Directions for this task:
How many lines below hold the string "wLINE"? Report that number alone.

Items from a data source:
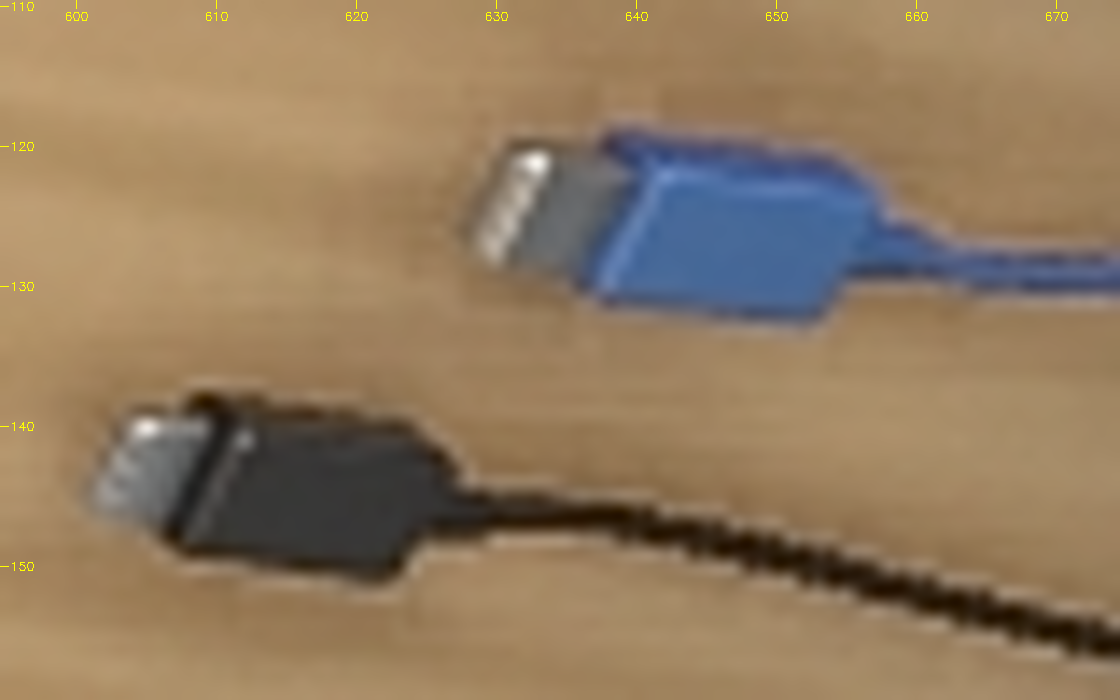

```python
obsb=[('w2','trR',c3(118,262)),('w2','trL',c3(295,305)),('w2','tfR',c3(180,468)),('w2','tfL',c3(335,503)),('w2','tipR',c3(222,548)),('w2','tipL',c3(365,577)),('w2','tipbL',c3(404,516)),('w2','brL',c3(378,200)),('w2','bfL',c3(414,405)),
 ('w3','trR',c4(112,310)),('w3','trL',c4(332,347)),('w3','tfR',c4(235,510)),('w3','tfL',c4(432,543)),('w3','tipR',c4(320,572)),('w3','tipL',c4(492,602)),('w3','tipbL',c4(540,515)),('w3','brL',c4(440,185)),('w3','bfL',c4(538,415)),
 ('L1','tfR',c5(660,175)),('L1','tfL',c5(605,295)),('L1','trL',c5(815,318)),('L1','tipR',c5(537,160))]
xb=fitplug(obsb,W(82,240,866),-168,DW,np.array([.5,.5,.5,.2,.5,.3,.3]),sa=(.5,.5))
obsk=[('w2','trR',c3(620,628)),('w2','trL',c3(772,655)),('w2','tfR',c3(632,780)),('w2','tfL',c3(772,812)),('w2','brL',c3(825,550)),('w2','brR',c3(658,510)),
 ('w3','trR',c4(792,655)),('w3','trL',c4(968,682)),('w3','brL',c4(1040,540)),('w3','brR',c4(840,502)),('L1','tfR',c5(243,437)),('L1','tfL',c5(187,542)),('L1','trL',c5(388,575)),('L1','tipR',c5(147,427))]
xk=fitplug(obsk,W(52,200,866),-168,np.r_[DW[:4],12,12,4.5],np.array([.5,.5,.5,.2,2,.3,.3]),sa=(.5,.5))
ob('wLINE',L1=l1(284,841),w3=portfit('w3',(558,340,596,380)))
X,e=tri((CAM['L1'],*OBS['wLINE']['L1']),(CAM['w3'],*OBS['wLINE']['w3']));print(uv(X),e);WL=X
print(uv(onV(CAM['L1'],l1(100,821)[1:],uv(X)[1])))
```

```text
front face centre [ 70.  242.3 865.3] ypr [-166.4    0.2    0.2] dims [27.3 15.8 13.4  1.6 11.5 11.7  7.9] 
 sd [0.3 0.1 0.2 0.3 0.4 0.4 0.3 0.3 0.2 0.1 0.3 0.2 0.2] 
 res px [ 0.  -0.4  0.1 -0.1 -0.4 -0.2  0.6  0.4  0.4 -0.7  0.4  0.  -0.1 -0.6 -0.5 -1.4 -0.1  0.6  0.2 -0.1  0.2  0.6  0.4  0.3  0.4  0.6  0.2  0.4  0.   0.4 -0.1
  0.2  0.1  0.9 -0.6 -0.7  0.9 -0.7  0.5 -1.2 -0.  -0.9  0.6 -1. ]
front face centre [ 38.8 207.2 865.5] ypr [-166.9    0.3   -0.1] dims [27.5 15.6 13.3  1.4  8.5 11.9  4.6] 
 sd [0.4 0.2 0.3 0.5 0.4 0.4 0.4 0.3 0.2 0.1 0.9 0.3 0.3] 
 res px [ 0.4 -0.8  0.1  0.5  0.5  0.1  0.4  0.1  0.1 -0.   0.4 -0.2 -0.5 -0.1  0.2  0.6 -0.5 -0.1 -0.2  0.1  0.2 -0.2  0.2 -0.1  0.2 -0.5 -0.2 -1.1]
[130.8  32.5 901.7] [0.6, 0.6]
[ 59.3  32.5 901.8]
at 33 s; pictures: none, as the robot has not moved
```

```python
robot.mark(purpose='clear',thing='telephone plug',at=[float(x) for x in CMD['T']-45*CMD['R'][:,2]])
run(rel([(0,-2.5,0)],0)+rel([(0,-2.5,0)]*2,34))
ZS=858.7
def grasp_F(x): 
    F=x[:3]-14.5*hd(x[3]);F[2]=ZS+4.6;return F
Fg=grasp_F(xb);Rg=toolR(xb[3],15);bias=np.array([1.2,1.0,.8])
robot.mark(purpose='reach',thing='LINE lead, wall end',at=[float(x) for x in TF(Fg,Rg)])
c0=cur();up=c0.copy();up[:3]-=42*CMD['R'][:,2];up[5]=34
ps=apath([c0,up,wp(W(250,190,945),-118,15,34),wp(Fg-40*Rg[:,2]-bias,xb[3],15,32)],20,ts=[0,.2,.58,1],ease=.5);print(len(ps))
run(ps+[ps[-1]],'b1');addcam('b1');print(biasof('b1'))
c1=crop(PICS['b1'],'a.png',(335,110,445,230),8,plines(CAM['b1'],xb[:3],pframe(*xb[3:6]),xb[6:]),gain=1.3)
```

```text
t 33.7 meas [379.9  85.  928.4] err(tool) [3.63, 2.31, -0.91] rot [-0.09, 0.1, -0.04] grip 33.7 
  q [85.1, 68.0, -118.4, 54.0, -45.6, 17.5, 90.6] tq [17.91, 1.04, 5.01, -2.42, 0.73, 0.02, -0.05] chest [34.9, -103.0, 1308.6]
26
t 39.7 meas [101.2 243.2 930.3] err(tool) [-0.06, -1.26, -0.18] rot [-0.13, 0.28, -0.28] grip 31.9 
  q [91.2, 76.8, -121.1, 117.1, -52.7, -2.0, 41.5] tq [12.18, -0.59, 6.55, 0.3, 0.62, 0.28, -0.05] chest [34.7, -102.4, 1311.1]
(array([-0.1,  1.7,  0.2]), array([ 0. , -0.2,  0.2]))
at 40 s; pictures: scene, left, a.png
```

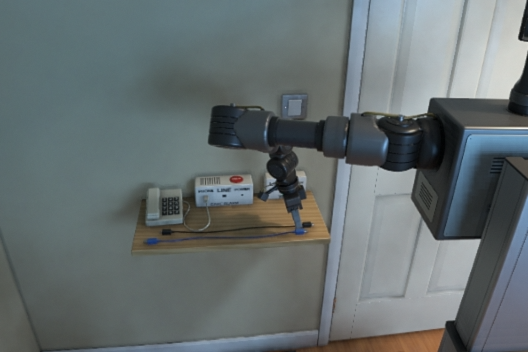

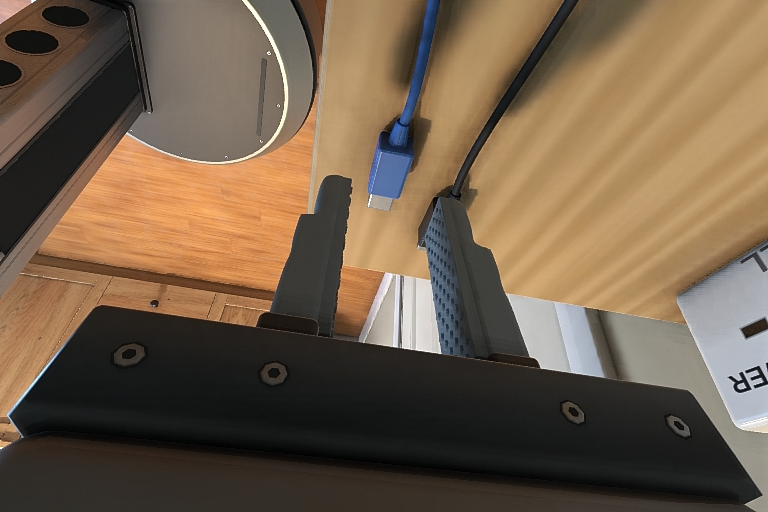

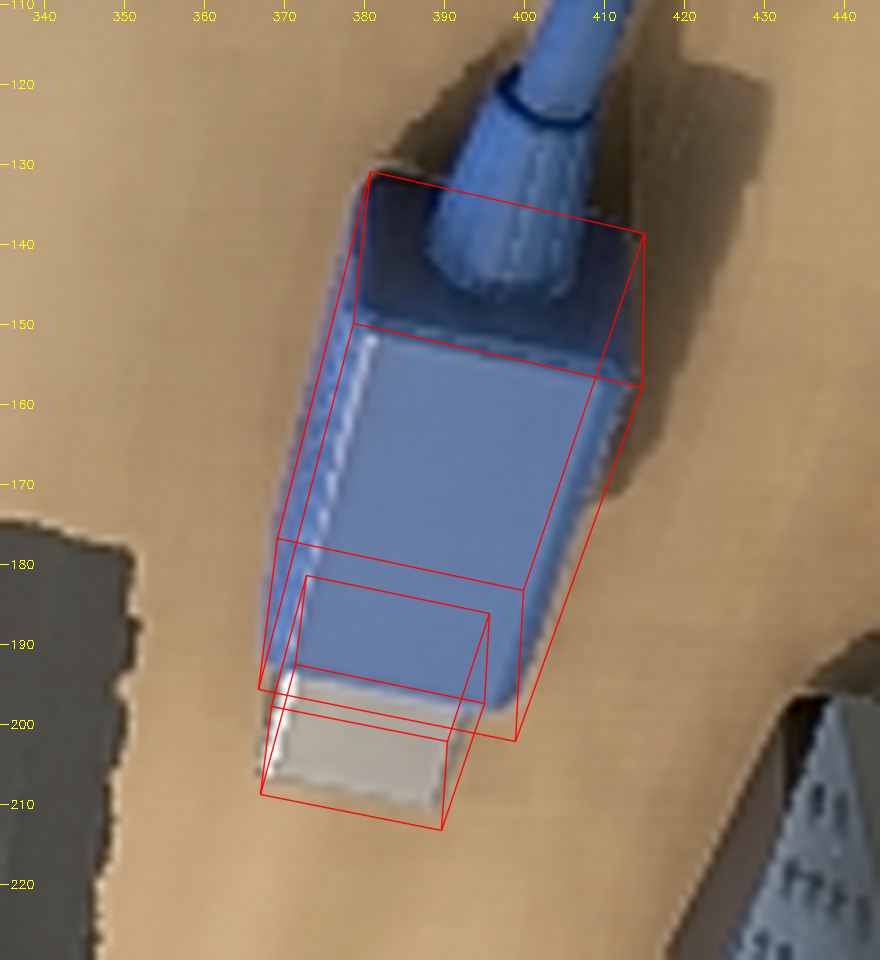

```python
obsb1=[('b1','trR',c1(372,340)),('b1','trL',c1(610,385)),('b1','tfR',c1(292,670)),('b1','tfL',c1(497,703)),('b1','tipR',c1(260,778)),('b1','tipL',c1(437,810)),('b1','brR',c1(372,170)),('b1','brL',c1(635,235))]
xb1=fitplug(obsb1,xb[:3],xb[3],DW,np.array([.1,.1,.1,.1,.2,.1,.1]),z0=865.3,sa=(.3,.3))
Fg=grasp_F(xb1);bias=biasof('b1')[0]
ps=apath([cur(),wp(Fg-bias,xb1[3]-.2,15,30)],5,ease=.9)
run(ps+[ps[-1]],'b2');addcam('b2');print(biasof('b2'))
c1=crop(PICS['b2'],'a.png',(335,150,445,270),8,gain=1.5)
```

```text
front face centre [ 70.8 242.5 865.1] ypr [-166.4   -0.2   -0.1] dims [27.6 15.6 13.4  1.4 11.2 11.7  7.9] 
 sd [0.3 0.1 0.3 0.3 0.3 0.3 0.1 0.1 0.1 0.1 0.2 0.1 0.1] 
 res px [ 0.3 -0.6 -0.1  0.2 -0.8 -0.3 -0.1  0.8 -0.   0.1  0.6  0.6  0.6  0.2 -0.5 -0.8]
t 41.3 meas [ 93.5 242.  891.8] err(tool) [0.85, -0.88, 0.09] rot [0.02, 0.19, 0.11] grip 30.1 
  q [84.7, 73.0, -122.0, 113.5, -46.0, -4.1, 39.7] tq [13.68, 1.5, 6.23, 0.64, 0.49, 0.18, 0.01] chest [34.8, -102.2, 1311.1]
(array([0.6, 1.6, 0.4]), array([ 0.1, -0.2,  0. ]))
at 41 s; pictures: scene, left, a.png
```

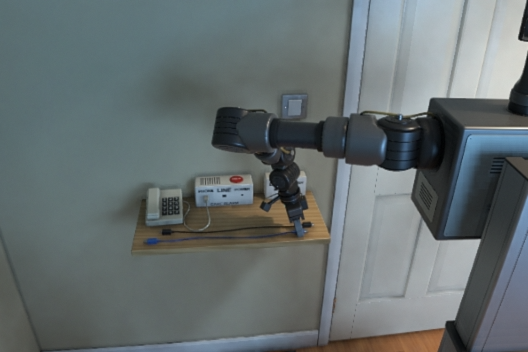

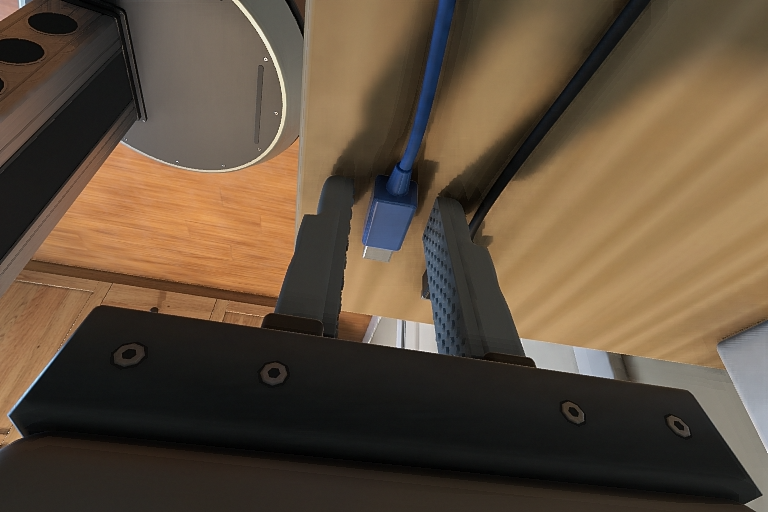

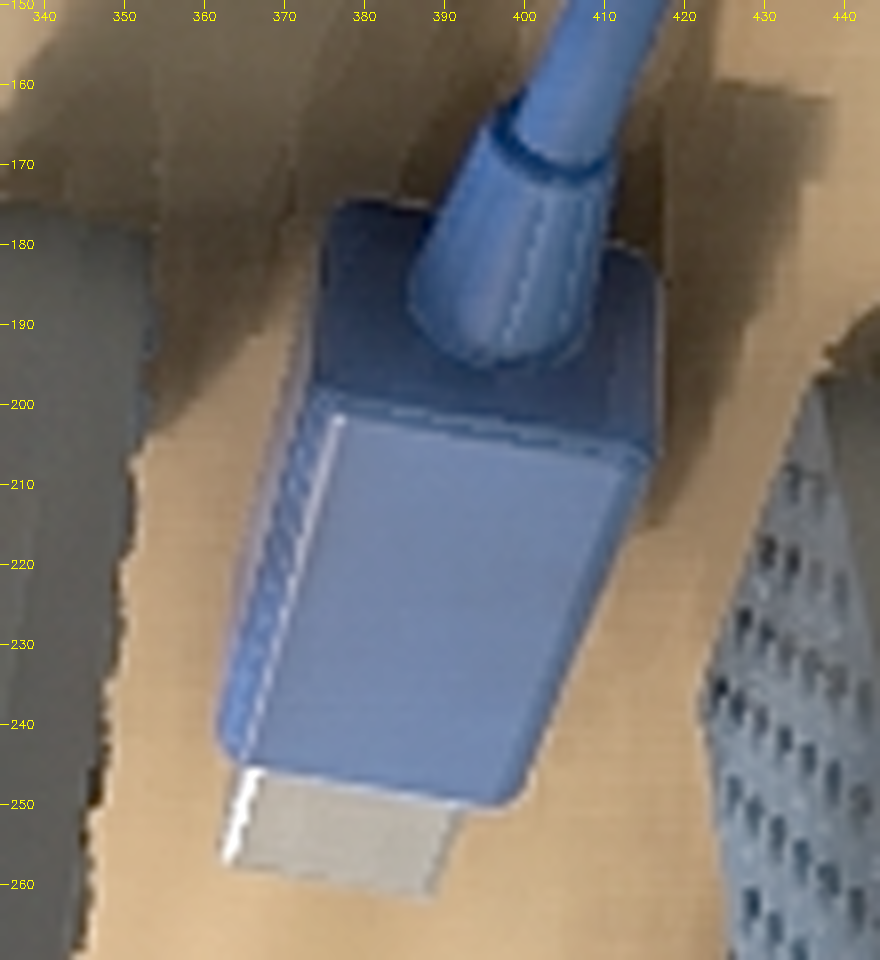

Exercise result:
2